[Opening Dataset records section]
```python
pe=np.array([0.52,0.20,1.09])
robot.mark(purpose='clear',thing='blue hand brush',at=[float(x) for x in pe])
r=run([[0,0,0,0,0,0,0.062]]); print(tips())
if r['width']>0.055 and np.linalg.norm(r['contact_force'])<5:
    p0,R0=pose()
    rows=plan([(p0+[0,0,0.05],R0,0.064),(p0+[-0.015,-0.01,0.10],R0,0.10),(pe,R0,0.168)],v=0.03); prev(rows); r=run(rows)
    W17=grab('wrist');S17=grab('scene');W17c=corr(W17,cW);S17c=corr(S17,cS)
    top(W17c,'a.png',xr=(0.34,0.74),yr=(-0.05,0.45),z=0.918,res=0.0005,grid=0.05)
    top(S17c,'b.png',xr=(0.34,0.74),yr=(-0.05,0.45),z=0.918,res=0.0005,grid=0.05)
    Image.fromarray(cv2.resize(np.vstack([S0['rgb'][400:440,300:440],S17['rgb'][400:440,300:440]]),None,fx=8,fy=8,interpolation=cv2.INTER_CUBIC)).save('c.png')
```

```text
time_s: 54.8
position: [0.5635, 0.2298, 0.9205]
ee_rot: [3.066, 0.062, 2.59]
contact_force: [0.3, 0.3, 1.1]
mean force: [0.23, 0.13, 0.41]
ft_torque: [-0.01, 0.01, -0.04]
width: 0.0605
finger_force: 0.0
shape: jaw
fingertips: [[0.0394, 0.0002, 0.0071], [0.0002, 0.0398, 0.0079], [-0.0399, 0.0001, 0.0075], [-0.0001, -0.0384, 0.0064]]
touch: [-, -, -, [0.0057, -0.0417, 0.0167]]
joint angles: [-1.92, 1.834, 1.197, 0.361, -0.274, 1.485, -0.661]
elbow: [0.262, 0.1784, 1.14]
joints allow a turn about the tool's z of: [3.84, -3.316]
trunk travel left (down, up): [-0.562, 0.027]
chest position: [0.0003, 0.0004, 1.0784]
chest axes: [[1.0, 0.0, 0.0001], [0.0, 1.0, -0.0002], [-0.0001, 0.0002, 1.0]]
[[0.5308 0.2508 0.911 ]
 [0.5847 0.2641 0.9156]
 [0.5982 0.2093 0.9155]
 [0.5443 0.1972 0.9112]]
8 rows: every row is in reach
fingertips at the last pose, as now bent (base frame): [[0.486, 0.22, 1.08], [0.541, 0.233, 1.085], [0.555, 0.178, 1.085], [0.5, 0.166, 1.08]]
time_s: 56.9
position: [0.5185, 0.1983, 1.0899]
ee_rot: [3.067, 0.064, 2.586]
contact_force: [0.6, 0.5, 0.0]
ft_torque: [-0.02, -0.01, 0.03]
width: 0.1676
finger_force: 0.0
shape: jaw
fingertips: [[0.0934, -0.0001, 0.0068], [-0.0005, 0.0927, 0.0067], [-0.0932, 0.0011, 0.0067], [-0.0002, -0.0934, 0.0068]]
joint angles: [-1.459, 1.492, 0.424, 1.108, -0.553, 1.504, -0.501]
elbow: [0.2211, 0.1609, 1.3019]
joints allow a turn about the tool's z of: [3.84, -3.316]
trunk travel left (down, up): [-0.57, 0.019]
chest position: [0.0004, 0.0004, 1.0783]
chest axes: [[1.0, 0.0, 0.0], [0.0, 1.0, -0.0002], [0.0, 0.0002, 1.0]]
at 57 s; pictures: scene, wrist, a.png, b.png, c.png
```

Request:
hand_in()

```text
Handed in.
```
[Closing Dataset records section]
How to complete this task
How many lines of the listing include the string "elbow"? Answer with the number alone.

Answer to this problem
2